Authors: Joanna Trollope

‘I really, really hate cabbage. It's my worst thing. Do I have to eat it, Mrs Logan? Do I really, really have to eat this cabbage?'
‘Simon, I think you should eat two bites. To do you good. Then you can leave the rest.'
‘But I'll be sick. I promise.'
‘Eat it with something. Eat it with a bit of sausage.'
‘I love cabbage,' Laura said.
‘Then,' said Simon, looking at her with pure contempt, ‘you can eat mine.'
The afternoon was long. The chill of the day had settled down into real, penetrating cold, and the novelty of a new term had worn off in the face of universal recollection of what school was like. Liza's classes dozed and fiddled, sucking their gloved fingers and then trying to poke woolly filaments off each other's tongues with pencil ends. They were bored with French, bored with trying to concentrate after a month's freedom. At twenty to four, the first cars appeared and the mothers got out of them to stamp about on the drive and bellow at each other about the hell of the weather and the double hell of Christmas. When the last bell went, a gasp of relief ran round the class like a gust of wind. Banging their desks and scraping their chairs, they stampeded past Liza back into their real lives.

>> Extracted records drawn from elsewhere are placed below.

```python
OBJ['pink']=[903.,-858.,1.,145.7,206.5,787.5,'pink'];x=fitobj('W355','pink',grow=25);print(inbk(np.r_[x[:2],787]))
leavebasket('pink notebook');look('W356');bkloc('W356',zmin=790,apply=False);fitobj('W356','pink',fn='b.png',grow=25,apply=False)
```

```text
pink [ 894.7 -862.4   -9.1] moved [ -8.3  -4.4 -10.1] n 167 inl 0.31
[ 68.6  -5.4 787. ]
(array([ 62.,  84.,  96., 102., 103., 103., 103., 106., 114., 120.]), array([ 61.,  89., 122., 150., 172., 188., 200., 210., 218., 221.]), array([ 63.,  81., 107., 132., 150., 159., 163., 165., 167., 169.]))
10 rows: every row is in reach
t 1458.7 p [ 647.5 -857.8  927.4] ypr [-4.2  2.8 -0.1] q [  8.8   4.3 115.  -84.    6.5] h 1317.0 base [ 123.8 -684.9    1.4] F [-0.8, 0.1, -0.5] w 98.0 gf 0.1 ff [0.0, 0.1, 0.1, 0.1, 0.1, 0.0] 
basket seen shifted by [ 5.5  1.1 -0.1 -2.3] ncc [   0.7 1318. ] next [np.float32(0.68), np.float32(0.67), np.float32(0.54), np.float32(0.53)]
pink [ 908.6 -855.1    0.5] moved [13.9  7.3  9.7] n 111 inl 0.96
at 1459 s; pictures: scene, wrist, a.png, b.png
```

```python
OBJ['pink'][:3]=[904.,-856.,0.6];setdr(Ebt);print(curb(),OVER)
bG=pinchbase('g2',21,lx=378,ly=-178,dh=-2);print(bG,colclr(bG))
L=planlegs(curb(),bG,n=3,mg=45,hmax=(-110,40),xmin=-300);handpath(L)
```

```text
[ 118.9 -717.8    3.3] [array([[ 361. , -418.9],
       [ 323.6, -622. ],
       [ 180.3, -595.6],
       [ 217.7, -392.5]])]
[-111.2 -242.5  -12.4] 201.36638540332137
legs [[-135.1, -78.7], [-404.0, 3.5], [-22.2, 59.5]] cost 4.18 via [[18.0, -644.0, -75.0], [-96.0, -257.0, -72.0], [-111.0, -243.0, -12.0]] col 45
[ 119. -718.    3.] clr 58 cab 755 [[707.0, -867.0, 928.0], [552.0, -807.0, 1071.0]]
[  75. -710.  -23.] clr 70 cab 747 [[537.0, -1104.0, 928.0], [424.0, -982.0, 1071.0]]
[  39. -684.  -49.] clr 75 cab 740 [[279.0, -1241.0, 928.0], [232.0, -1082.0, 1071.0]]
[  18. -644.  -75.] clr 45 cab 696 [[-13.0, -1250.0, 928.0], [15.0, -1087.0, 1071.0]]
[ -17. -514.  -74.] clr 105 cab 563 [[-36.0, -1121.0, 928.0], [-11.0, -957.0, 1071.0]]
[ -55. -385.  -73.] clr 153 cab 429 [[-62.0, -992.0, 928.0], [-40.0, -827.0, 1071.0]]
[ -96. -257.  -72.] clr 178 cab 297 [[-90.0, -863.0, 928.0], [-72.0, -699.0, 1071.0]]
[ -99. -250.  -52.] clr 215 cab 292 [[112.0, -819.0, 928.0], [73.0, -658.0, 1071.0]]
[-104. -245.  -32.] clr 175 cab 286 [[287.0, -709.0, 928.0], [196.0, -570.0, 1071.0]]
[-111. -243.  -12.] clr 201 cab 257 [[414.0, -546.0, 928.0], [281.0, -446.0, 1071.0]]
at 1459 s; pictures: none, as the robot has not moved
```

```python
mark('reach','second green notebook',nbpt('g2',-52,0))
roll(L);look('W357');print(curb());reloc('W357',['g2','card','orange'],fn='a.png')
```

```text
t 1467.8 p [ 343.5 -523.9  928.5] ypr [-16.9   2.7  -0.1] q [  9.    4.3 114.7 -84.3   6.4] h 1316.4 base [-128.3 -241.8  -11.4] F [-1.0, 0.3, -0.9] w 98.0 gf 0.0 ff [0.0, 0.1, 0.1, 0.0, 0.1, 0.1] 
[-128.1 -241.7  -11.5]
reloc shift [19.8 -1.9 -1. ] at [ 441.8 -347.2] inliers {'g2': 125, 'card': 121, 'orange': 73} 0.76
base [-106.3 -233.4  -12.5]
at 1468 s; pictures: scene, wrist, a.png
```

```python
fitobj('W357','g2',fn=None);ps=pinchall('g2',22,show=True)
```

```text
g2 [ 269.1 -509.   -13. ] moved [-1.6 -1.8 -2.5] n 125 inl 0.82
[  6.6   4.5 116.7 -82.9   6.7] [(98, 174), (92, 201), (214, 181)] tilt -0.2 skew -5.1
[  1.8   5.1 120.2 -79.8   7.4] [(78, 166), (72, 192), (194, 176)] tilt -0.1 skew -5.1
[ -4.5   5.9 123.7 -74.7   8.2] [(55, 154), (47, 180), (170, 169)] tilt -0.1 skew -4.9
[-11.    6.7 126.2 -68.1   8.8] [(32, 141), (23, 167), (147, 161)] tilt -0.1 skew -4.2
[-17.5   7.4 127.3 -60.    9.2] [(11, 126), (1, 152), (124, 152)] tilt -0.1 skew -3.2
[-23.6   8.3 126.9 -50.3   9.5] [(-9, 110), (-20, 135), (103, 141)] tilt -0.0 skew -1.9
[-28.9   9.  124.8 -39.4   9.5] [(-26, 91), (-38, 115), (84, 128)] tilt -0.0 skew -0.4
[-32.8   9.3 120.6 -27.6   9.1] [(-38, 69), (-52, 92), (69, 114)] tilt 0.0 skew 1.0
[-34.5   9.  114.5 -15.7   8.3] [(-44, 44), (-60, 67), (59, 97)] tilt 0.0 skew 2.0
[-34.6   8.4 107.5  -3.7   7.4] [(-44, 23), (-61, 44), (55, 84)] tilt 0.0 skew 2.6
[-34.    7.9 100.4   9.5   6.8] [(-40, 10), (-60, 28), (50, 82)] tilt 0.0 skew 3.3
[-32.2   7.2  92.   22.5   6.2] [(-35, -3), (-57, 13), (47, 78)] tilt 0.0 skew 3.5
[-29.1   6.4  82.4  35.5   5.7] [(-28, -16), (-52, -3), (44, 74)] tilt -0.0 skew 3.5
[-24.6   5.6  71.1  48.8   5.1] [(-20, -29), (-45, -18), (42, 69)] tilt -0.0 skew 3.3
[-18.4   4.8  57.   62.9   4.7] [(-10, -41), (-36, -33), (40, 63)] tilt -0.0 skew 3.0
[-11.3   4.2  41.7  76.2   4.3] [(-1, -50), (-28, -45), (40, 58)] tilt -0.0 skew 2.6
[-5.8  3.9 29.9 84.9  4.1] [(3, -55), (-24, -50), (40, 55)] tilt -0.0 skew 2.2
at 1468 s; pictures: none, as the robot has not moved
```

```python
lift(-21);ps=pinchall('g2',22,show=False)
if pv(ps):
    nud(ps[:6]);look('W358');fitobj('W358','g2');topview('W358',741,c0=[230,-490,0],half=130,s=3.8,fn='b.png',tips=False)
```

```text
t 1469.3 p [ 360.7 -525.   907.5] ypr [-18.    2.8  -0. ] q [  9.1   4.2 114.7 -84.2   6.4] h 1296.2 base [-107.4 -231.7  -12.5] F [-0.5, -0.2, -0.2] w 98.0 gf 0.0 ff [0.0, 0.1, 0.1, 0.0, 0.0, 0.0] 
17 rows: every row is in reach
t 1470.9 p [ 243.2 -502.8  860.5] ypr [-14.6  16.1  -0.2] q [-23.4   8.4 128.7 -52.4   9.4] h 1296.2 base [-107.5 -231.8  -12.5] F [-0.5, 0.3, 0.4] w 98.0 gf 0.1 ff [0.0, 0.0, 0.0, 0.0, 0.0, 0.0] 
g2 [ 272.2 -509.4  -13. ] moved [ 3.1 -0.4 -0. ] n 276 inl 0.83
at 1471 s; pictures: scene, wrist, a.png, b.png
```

She went slowly out to her car. She, too, was extremely cold, and fumbled to get the door open with rigid fingers. In the glove compartment lay the garnet pin. She had planned to return it to Blaise and she had planned exactly what she would say. She looked about her. Mrs West was backing her car out carefully from the corner she always used, and the part-time mathematics teacher, who found Bradley Hall's unorthodoxy quite bewildering, was loading piles of exercise books into her boot. Prep already! The first day . . . There was no-one else. No Blaise. Liza waited a little. The mathematics teacher and Mrs West drove slowly past her and turned towards the main gates. Liza started the engine. She backed her car and turned it, switching the fan and the heater on to full so that the interior roared like a train in a tunnel. She drove out on to the main drive and turned for home. Across the lawn, and halfway across the adjacent field, a man was walking, away from the school. He wore Blaise's yellow muffler.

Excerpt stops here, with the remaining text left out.